Abstract

A cDNA clone that is closely related to the granule-associated serine proteases of cytolytic T lymphocytes (CTL), called granzymes A-F, was isolated from a CTL expression library. The encoded serine protease, granzyme G, shows 70%-89% nucleotide identities to the granzymes C-F and, like those, consists of 228 amino acids preceded by the short propeptide Glu-Glu and a 18 residue long signal peptide. Granzyme G was identified by amino-terminal sequence analysis as a correctly processed and sorted protein stored in lysosome-like granules.

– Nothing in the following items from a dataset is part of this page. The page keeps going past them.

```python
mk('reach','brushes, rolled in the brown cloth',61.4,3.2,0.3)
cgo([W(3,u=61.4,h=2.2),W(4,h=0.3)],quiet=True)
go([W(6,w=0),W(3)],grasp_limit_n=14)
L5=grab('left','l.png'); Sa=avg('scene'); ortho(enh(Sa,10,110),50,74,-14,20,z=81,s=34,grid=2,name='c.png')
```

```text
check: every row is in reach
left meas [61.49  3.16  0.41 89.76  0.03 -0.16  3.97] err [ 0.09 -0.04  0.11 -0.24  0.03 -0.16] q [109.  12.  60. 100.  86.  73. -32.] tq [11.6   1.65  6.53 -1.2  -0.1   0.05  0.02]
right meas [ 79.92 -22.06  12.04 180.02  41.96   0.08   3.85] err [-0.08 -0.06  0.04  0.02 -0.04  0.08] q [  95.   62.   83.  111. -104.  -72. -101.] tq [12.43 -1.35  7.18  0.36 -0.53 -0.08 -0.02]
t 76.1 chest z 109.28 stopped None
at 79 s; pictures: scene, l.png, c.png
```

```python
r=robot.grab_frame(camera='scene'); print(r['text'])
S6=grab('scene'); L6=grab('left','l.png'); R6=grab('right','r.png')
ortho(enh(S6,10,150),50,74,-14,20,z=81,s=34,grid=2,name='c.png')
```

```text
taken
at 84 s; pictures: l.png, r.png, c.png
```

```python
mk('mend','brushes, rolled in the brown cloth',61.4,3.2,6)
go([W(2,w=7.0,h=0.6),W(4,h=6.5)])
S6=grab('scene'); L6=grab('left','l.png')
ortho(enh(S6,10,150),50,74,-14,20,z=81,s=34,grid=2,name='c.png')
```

The phylogenetic history of the granzyme multigene family was reconstructed by two tree-making methods and by Southern blot analyses of human, rat, and mouse DNA. Our results indicate differences in the evolutionary pathway between these species. The murine granzymes C-G descended from a progenitor present at the time of mammalian radiation. Granzyme C branched off first after the primate-rodent split and was involved in a recombination event with granzyme B before the rat-mouse divergence. Granzymes D and E have diverged after the mouse-rat speciation. However, no experimental evidence for the existence of a granzyme C-D-E-F-G equivalent was found in humans, and loss of the ancestral gene in the primate lineage is discussed. In view of the species differences in the number of granzyme gene copies during recent evolution, we propose that the murine granzymes B-G play several distinct roles in CTL-mediated effector functions as a response to quite recent changes of the biochemical environment.